Both of them not only feel like completely different scripts to the one we’re supposed to be watching, but they somehow serve to contradict the film’s very reason for being with their overall messages of finding someone to counteract your own journey of self-fulfilment, as opposed to the one that the very title wants to enforce. This is why the stuff with Johnson and Wilson is easily where the film is strongest, because their own goals – or non-goals, in Wilson’s case – reflect exactly what the film was clearly setting out to achieve, and the film refuses to cop out like it does with the other storylines and keep things headed exactly where they’re meant to be headed, and not be wildly taken aback by the very standards that Hollywood has placed on films like these. The final few moments of the film are especially refreshing in how they opt for something a little more meaningful than the traditional final kiss and zoom out to a wide shot you usually get at the end of romantic-comedies (something that even Deadpool is unafraid to point out). Johnson and Wilson themselves are great to watch, with the former in particular continuing to impress with films like this and A Bigger Splash in which she tries to prove she’s more than just the woman from Fifty Shades of Grey, and for the most part succeeding – although things will inevitably revert to the ways they were by the time the sequels come out.

One a side note, it’s also taken us this long to realise that director Christian Ditter, whose previous film was the far more unbalanced Love, Rosie, just has this particular style of direction, the kind that tends to be a little annoying with its constant camera movement and awkward staging – there are scenes where characters like Rebel Wilson just appear right out of nowhere in the middle of a scene she wasn’t even in up until then – as well as inappropriate song placements, though the ones in How To Be Single are nowhere near as infuriating as the ones in Love, Rosie, which actually had a scene with a character in the midst of childbirth with Salt-n-Pepa’s “Push It” on the soundtrack (groan).

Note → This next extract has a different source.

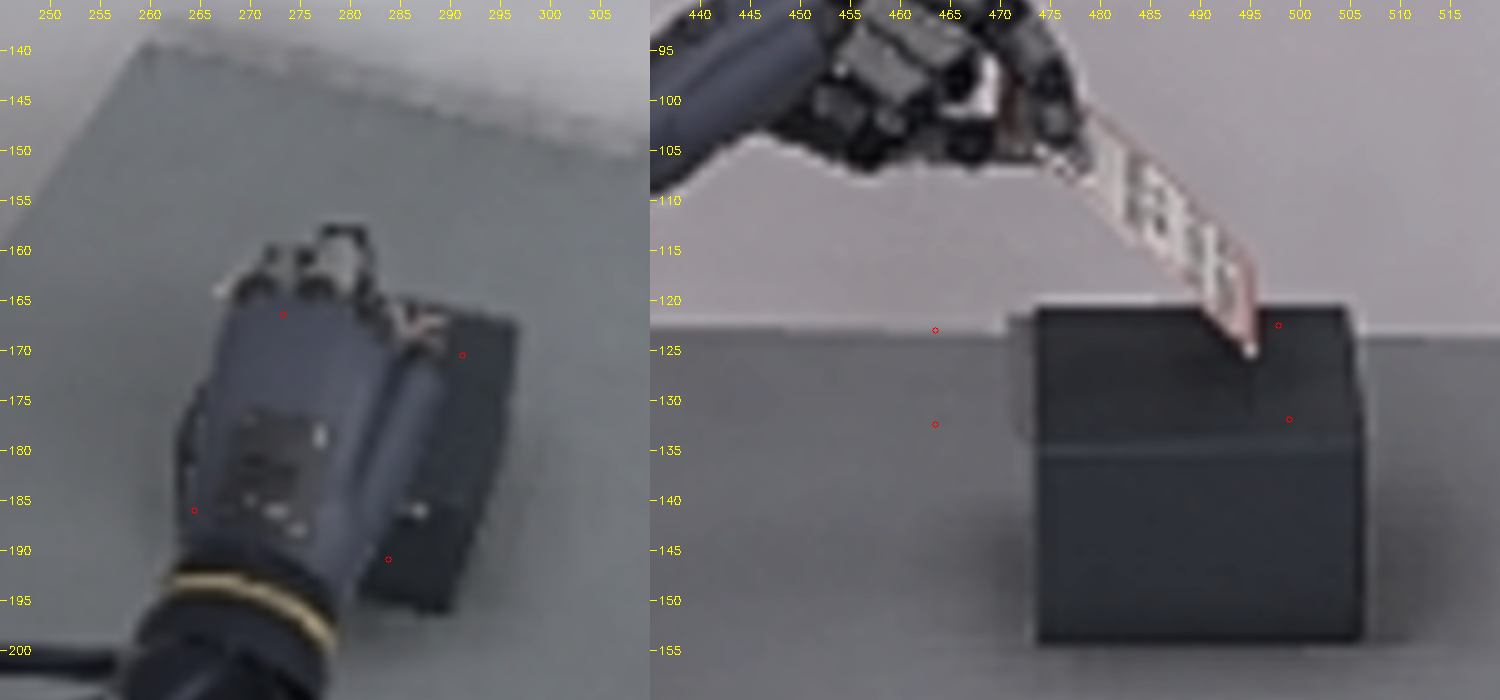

Much like with Baz Luhrmann, some will be entranced by this style, others will be a little aggravated by it – we’re honestly the latter.

It’s not like How To Be Single is avoidable, but when it lacks the consistency you want from a film like this, then it’s a little disappointing all the same.

SO, TO SUM UP…

How To Be Single is wholly decent when it actually tries to achieve what it wants to achieve, but is bogged down by two unnecessary and even contradictory sub-plots that rely way too much on formula for the overall film to really stand out.